Results proved mixed. Often, the 'draft' version offered a superior outcome, simplifying the text without sacrificing depth. The subsequent 'final result,' however, frequently oversimplified, stripping out impactful vocabulary. Humanizer notably removed terms like 'masterclass' and 'market penetration,' presumably deeming them too complex for human readability.
Furthermore, Humanizer introduced awkward and unnatural phrasing. For instance, 'Lou didn't just stumble into success' became the clunky 'Lou didn't luck into it,' a phrase few would use organically. The tool also failed to eliminate all AI tells, retaining formulaic comma-separated lists—a common characteristic of LLM output, as outlined on the Wikipedia page 'Signs of AI writing.' For those interested in the underlying code and further development, explore blader/humanizer: Claude Code skill that removes signs of AI-generated writing from text.

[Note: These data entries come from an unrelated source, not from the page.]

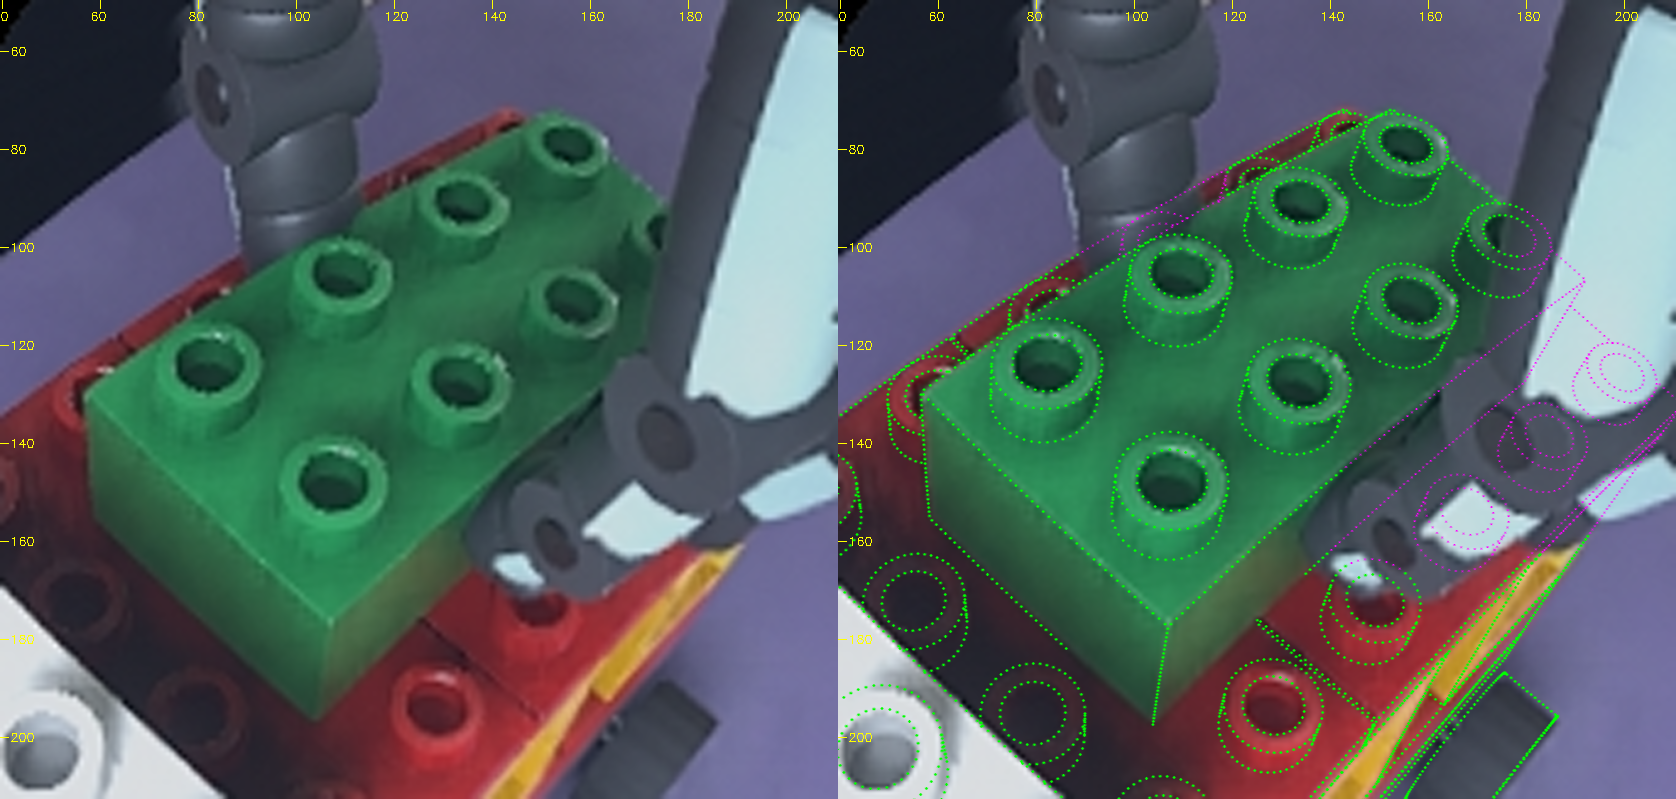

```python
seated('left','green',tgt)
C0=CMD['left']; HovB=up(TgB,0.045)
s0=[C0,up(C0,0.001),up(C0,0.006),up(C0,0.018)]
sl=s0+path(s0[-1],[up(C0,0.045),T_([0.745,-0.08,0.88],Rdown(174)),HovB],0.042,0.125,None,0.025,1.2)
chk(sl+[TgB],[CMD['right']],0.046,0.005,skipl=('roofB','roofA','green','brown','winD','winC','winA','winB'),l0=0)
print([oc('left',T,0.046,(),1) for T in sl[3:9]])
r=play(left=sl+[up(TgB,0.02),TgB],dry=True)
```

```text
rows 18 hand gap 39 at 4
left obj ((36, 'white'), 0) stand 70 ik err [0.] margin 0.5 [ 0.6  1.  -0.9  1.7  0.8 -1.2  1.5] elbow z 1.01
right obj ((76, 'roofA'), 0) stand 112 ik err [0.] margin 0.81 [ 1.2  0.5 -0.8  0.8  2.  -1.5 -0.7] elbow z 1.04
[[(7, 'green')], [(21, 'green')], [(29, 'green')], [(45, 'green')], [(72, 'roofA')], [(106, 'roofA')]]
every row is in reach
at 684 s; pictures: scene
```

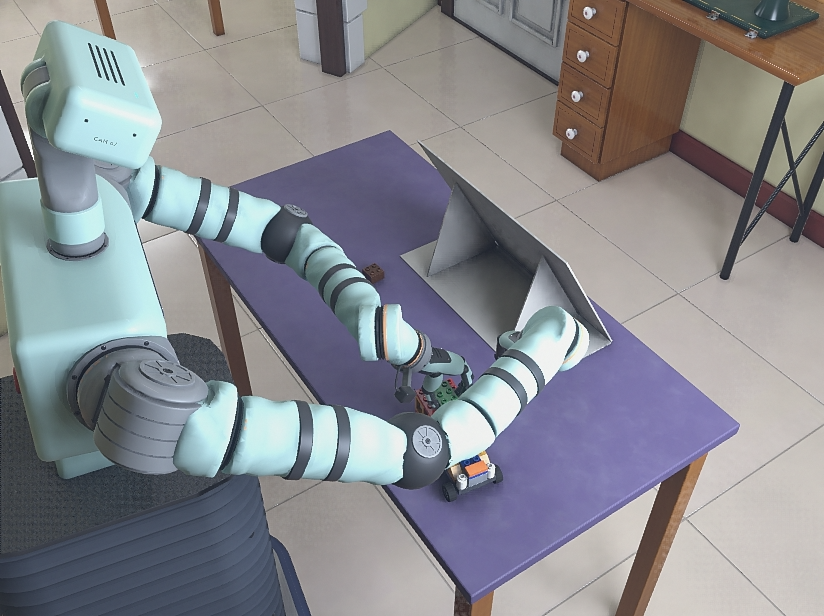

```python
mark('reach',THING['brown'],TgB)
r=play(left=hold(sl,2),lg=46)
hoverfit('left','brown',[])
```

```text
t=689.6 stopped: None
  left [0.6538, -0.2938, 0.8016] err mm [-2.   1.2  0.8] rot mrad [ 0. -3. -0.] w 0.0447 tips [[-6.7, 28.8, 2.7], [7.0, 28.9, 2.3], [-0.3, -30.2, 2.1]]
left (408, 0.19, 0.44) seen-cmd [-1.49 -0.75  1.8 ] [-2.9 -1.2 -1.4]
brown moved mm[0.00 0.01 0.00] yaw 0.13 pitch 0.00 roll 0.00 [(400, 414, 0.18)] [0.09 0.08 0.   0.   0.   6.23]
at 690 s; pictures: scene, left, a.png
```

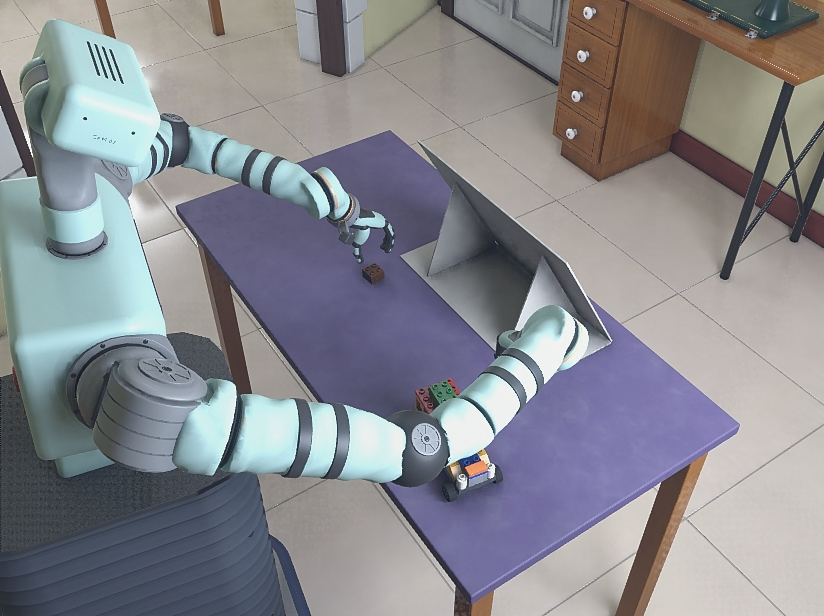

Beyond the Bot: What Is 'Human'?
Despite Siqi Chen's Humanizer skill leveraging the "Signs of AI writing" Wikipedia page to purge robotic tics, its real-world test revealed a fundamental truth. The tool struggled to truly transform a Gemini-generated LinkedIn post. Its "final result" often oversimplified complex ideas, altering "masterclass" to something generic and introducing unnatural phrasing like "Lou didn't luck into it."
This highlights that human writing extends far beyond merely excising "AI slop." What makes text feel authentically human? It encompasses layers of nuance, subtext, and a writer's unique voice. Genuine human expression carries specific intent, embeds personal experience, and even tolerates—or celebrates—imperfection.

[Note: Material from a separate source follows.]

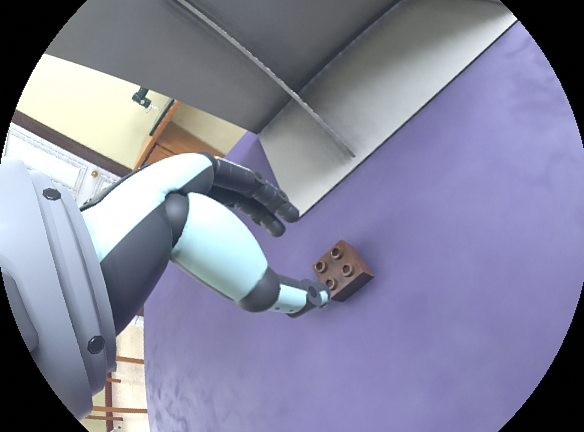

The experiment forces a deeper philosophical inquiry into the essence of human communication. It is not just about avoiding "not just X, but also Y" patterns or excessive em-dashes. True humanization requires adding complex, positive attributes that current algorithms, focused on removing negatives, cannot yet replicate.
Ultimately, tools like Humanizer operate on a subtractive model, aiming to make text "less AI." They struggle to inject the subjective emotional resonance, cultural context, and idiosyncratic flair that define genuine human thought. This persistent gap demonstrates technology has yet to grasp the full, intricate tapestry of human communication.

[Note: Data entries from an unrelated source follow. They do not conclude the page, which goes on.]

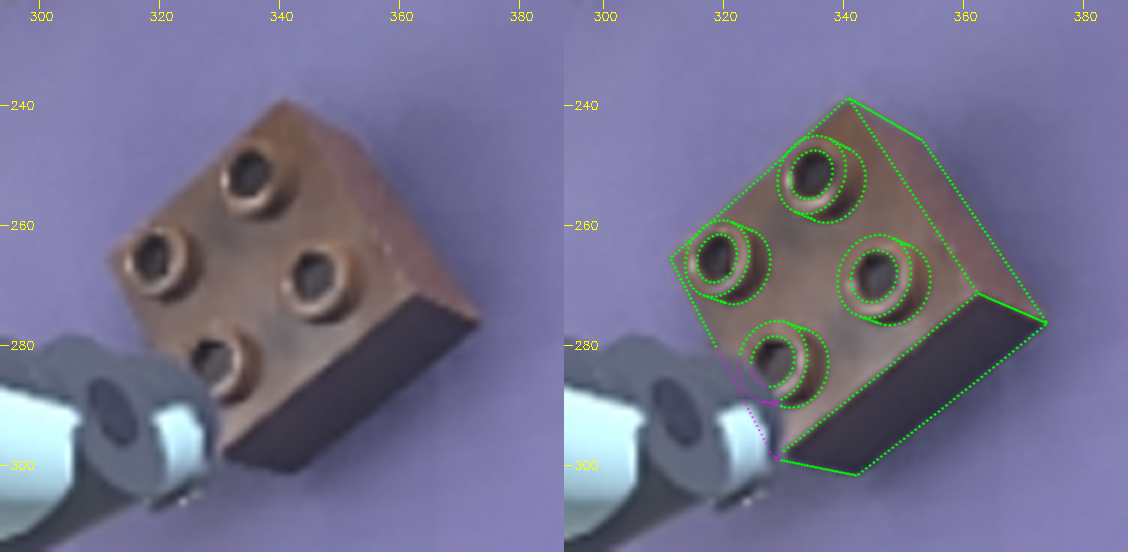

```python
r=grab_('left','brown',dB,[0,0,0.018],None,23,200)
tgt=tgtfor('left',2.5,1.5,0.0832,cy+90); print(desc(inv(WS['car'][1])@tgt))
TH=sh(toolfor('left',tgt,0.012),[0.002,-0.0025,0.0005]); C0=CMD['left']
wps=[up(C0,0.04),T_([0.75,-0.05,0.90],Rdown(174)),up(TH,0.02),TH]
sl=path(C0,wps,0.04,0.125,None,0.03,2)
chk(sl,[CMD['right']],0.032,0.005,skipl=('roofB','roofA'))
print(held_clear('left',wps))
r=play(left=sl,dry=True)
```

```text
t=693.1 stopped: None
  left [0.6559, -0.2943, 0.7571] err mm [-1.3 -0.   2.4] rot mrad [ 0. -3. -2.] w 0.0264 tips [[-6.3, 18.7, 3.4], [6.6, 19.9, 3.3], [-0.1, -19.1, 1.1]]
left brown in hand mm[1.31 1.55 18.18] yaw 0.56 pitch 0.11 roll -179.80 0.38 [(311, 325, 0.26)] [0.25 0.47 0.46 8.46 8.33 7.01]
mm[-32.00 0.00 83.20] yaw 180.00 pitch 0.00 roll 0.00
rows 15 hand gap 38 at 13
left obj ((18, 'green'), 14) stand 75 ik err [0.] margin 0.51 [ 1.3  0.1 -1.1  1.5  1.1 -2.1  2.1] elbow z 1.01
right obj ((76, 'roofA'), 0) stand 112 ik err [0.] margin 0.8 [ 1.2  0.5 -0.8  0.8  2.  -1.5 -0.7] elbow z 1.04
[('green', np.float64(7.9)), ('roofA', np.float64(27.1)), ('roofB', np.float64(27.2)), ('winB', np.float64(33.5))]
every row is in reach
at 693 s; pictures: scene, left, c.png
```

Frequently Asked Questions
What is the Humanizer skill for Claude?
Humanizer is a skill for the Claude Code platform, created by Siqi Chen, designed to edit AI-generated text to make it sound less robotic and more like it was written by a person.
What are the common signs of AI writing or 'AI slop'?
Common signs include the overuse of specific phrases like 'not just X, but also Y,' excessive em-dashes, a repetitive vocabulary, and formulaic sentence structures.
Does the Humanizer tool actually work?
The results are mixed. While it can simplify text and remove some AI tells, tests show it sometimes oversimplifies concepts or introduces new, awkward phrasing, failing to fully 'humanize' the content.
How does Humanizer try to match a user's writing style?
It includes a 'voice calibration' feature where a user can paste their own writing. The tool then analyzes this sample to match the user's tone and style in its edits.